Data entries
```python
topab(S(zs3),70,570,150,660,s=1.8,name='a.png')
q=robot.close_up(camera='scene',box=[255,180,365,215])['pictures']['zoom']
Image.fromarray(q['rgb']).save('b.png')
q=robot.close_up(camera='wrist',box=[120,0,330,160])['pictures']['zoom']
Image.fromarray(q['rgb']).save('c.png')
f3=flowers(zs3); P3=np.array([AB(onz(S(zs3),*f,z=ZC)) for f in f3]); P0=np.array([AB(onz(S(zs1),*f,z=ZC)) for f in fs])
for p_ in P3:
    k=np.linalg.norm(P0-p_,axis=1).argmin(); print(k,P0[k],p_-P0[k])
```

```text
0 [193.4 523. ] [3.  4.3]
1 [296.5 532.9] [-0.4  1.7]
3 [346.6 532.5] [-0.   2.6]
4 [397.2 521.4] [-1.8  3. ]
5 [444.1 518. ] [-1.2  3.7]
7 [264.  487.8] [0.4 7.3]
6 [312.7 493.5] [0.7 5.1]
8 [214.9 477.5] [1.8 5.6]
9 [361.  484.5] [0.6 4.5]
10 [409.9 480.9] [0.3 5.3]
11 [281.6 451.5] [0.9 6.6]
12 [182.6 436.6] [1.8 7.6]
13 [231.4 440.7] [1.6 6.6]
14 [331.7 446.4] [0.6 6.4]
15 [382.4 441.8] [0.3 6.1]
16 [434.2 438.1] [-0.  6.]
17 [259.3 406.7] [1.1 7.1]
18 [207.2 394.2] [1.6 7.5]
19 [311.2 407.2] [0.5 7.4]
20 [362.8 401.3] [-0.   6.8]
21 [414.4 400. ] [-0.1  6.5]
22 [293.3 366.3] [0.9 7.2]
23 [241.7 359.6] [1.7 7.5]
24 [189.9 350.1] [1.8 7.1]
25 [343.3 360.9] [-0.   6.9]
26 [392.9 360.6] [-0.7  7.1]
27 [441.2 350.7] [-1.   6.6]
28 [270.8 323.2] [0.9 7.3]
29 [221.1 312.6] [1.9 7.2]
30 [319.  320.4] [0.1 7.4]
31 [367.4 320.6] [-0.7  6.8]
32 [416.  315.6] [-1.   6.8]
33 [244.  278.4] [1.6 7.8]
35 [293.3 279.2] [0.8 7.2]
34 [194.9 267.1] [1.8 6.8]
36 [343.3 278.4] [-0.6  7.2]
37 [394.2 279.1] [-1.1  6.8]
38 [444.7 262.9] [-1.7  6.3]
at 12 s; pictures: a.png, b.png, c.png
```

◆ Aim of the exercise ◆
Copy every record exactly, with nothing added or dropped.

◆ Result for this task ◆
```python
topab(S(zs3),70,570,150,660,s=1.8,name='a.png')
q=robot.close_up(camera='scene',box=[255,180,365,215])['pictures']['zoom']
Image.fromarray(q['rgb']).save('b.png')
q=robot.close_up(camera='wrist',box=[120,0,330,160])['pictures']['zoom']
Image.fromarray(q['rgb']).save('c.png')
f3=flowers(zs3); P3=np.array([AB(onz(S(zs3),*f,z=ZC)) for f in f3]); P0=np.array([AB(onz(S(zs1),*f,z=ZC)) for f in fs])
for p_ in P3:
    k=np.linalg.norm(P0-p_,axis=1).argmin(); print(k,P0[k],p_-P0[k])
```

```text
0 [193.4 523. ] [3.  4.3]
1 [296.5 532.9] [-0.4  1.7]
3 [346.6 532.5] [-0.   2.6]
4 [397.2 521.4] [-1.8  3. ]
5 [444.1 518. ] [-1.2  3.7]
7 [264.  487.8] [0.4 7.3]
6 [312.7 493.5] [0.7 5.1]
8 [214.9 477.5] [1.8 5.6]
9 [361.  484.5] [0.6 4.5]
10 [409.9 480.9] [0.3 5.3]
11 [281.6 451.5] [0.9 6.6]
12 [182.6 436.6] [1.8 7.6]
13 [231.4 440.7] [1.6 6.6]
14 [331.7 446.4] [0.6 6.4]
15 [382.4 441.8] [0.3 6.1]
16 [434.2 438.1] [-0.  6.]
17 [259.3 406.7] [1.1 7.1]
18 [207.2 394.2] [1.6 7.5]
19 [311.2 407.2] [0.5 7.4]
20 [362.8 401.3] [-0.   6.8]
21 [414.4 400. ] [-0.1  6.5]
22 [293.3 366.3] [0.9 7.2]
23 [241.7 359.6] [1.7 7.5]
24 [189.9 350.1] [1.8 7.1]
25 [343.3 360.9] [-0.   6.9]
26 [392.9 360.6] [-0.7  7.1]
27 [441.2 350.7] [-1.   6.6]
28 [270.8 323.2] [0.9 7.3]
29 [221.1 312.6] [1.9 7.2]
30 [319.  320.4] [0.1 7.4]
31 [367.4 320.6] [-0.7  6.8]
32 [416.  315.6] [-1.   6.8]
33 [244.  278.4] [1.6 7.8]
35 [293.3 279.2] [0.8 7.2]
34 [194.9 267.1] [1.8 6.8]
36 [343.3 278.4] [-0.6  7.2]
37 [394.2 279.1] [-1.1  6.8]
38 [444.7 262.9] [-1.7  6.3]
at 12 s; pictures: a.png, b.png, c.png
```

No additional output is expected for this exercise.